Permanent fund ends year of depletion, turmoil

This year's dividend could be about $1,400, estimate shows

Posted: Wednesday, August 05, 2009

The Alaska Permanent Fund ended the 2009 fiscal year with its biggest decline in value ever. It's the first time in the Fund's history that it has had a loss in statutory net income, the accounting measure by which dividends are calculated.

That's after more than a year of turmoil in U.S. and world financial markets, and a year in which U.S. stocks lost nearly 25 percent of their value while foreign stocks lost more than 30 percent.

"It's the first statutory net income loss in the history of the fund; it's been a pretty extraordinary 18 months," said Mike Burns, executive director of the Alaska Permanent Fund Corporation, which manages the state's oil wealth savings account.

The fiscal year ended on June 30 with the fund at $30 billion, after a withdrawal of $875 million for this year's dividend.

That's likely to result in a dividend of $1,400 this year, based on a Juneau Empire estimate of the number of dividend applications likely to be approved.

Permanent Fund Dividend Director Debbie Bitney said there are more than 657,000 applications this year, and typically 95 percent of them are found to be valid.

The division is still processing applications, with roughly 55,000 yet to be decided before dividend checks go out later this year, she said.
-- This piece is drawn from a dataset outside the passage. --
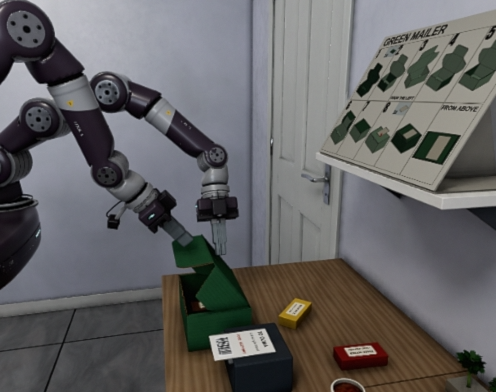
"We're way ahead of where we were last year," Bitney said.

Last year, the corporation calculated the payout amount at $1.3 billion, resulting in a dividend amount of $2,069. The Legislature added another $1,200 to the dividend amount from surplus state oil revenues.

Despite this year's statutory net income losses, dividend amounts are calculated on a five-year average of statutory net income, and the previous four years has been some of the best in the Permanent Fund's history.

Statutory net income is set up in state law as a way to calculate profits for paying dividends, while still protecting the fund's principal. It is made up of rental income from real estate holdings, dividends from stock, interest from bonds as well as any gains or losses when assets are sold.

Despite the dismal year, Burns said there were some bright spots. One was the fund's bond holdings, which typically fare differently than stocks or other investments. That held true this year, when U.S. and foreign bonds were both up were more than 3 percent, while stocks were down sharply.

The other positive note was that financial markets were up substantially in the last quarter of the fiscal year, somewhat minimizing the losses earlier in the year.

"The market rally that began in March allowed the fund to return 11.2 percent in the final quarter of the fiscal year," Burns said, adding that experts indicate that trend will continue.

"The economists are lining up and saying the recession is over," he said.

Financial markets often lead other indicators, with the overall economy following later, he said.

Despite the substantial losses, the permanent fund has still been a great success, Burns said.

"The losses of the last year are a little easier to understand when you consider that over its history, the fund has taken in $13.9 billion in royalties and other deposits, paid $17.5 billion in dividends, including this fall's dividend, and was still worth $30 billion at the end of the fiscal year," Burns said.